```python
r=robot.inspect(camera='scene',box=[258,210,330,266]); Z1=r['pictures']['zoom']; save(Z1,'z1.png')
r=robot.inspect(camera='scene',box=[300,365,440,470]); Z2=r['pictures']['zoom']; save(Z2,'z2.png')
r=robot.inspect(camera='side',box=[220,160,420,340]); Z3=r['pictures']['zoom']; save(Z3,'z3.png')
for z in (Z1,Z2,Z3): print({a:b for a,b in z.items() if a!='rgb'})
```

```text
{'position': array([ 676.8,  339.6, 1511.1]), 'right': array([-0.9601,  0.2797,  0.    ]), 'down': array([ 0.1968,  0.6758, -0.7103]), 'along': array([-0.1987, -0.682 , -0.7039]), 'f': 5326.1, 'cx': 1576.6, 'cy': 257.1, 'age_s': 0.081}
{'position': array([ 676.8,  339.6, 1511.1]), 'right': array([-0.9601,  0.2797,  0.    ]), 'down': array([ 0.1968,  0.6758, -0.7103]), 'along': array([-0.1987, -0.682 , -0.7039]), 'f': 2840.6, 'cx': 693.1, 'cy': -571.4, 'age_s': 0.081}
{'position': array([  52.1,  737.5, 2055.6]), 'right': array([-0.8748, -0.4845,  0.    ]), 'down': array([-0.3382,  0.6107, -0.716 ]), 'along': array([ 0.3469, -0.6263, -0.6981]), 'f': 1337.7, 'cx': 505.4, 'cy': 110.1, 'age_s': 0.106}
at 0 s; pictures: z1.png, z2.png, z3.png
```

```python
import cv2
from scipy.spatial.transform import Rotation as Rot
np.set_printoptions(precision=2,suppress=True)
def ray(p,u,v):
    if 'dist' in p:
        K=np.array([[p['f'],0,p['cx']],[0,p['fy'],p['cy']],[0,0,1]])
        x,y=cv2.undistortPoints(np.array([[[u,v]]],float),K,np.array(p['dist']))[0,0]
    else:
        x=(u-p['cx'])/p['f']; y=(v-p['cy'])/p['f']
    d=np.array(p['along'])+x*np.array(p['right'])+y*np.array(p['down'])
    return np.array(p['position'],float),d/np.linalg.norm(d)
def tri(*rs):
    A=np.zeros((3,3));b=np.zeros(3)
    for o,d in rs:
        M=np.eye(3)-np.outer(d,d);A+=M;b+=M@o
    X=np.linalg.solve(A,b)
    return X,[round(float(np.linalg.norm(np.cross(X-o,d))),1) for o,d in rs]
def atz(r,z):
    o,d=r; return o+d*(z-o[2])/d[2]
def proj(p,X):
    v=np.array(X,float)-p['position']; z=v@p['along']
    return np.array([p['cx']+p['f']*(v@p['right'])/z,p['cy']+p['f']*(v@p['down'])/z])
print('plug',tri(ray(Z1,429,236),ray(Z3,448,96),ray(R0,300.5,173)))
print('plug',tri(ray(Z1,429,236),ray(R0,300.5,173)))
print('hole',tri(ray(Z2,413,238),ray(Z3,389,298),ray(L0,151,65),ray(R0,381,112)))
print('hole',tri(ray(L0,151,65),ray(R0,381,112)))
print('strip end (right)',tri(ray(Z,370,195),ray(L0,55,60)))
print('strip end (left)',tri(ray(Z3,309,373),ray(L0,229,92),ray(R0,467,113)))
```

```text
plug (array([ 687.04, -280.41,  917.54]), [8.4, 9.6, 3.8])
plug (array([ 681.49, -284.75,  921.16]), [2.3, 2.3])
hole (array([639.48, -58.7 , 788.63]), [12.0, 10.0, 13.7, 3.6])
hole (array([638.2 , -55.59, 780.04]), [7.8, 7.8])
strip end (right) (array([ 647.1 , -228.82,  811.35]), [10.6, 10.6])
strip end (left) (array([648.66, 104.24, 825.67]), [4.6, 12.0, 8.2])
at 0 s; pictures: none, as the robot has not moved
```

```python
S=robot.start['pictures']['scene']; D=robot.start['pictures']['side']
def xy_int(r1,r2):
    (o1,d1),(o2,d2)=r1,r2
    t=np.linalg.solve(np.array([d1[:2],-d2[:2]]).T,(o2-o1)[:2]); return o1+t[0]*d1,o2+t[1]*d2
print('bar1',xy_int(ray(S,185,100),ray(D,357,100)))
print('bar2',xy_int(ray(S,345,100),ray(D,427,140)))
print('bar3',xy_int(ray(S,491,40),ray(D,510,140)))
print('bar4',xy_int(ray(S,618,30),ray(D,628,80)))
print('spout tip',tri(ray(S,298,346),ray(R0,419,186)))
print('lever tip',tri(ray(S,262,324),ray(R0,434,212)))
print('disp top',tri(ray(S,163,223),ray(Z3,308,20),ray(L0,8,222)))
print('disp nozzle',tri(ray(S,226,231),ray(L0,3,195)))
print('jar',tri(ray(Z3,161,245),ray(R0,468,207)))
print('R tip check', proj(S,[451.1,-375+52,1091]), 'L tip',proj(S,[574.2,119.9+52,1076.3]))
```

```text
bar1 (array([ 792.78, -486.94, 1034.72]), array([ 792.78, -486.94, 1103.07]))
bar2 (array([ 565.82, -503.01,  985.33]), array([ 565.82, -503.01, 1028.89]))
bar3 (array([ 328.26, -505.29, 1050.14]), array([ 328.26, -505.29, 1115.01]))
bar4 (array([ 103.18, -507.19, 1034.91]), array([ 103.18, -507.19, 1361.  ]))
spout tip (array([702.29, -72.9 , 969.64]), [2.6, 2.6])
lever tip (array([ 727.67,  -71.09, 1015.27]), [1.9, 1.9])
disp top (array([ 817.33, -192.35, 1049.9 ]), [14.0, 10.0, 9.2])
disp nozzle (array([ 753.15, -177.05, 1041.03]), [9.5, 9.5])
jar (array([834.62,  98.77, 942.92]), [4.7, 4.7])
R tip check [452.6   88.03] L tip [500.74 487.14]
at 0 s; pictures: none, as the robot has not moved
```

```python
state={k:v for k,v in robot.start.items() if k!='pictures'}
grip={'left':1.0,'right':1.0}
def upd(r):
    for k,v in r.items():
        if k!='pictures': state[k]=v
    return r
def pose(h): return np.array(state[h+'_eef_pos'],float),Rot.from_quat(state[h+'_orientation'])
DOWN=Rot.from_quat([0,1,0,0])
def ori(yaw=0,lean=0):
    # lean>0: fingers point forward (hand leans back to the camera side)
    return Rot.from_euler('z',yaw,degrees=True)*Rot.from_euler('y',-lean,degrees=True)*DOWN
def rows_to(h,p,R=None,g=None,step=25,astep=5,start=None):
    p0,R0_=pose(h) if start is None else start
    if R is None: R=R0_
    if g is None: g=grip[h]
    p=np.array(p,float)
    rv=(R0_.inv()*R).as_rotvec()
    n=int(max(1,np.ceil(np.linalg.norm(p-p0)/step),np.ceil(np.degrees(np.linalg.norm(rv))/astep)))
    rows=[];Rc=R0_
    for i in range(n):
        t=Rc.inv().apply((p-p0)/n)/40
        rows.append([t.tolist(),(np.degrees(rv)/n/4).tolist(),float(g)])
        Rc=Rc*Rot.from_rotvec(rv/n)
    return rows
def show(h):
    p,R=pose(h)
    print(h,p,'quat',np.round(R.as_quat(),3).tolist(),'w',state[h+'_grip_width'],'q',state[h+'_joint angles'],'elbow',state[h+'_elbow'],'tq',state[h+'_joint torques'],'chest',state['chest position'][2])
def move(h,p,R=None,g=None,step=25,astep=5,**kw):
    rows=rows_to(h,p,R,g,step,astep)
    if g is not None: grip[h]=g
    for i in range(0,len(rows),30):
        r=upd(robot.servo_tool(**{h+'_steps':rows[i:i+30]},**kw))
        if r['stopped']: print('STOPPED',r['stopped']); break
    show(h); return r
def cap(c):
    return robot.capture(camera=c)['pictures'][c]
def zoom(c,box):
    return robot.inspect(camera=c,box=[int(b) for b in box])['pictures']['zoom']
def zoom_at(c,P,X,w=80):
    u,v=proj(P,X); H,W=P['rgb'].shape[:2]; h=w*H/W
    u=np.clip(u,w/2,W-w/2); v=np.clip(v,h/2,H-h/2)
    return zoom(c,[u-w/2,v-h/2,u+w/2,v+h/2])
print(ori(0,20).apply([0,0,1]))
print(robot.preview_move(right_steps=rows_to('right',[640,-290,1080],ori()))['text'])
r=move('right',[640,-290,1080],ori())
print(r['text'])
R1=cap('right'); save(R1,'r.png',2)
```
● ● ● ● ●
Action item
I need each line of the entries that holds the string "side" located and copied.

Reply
r=robot.inspect(camera='side',box=[220,160,420,340]); Z3=r['pictures']['zoom']; save(Z3,'z3.png')
S=robot.start['pictures']['scene']; D=robot.start['pictures']['side']
    # lean>0: fingers point forward (hand leans back to the camera side)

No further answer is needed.